There was a hint from Andrus in another problem:
Another way to load cayenne.xml is by using FileConfiguration:
http://objectstyle.org/cayenne/api/cayenne/org/objectstyle/cayenne/conf/FileConfiguration.html
------
I think if you would do a little programming in this part of cayenne,
you could solve your problem.
In modeller there should be a separate datadomain for the user-dependend
data, and then you can manipulate the cayenne driver info for this domain.
I expect some minor problems, but it should be a way
Koka <22605..mail.com> schrieb am 09.01.05 11:51:53:
>
> Hi,
>
> Well I read somewhere that I'll find a friendly user-community here.
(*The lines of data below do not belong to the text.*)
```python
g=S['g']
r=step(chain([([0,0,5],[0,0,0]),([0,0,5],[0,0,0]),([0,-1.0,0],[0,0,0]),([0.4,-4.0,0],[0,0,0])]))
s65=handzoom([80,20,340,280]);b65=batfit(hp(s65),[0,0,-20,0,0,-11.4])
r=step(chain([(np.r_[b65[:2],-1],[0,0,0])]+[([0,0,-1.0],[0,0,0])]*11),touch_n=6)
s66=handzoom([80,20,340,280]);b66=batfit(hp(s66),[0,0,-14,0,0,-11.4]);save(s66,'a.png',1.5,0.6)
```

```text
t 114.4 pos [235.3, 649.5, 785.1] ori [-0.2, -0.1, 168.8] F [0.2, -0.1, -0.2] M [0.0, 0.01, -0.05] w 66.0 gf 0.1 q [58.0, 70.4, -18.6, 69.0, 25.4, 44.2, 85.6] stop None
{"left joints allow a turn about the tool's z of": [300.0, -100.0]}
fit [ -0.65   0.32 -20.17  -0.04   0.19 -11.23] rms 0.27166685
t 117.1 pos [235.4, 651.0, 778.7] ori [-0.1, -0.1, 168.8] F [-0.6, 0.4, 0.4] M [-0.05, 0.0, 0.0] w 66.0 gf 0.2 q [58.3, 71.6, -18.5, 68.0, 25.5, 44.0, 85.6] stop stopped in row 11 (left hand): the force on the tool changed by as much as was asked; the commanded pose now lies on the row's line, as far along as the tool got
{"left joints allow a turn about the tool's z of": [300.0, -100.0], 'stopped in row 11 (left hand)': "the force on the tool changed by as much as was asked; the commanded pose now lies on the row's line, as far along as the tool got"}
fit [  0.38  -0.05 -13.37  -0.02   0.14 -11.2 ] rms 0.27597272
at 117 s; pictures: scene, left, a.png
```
> Nice to see that it's indeed the case :)
>
> > Is this really a question about JDBC connection - could you confirm
> > that this is what you want? I mean there is a reason why such pattern
> > is not used - web applications are multi-user by definition and having
> > a separate login id for JDBC connection per user rarely (if ever) makes
> > sense.
>
> I already have a large backend (and I'm going to redesign the front
> end using Tapestry/Cayenne or Tapestry/Hibernate - still undecided).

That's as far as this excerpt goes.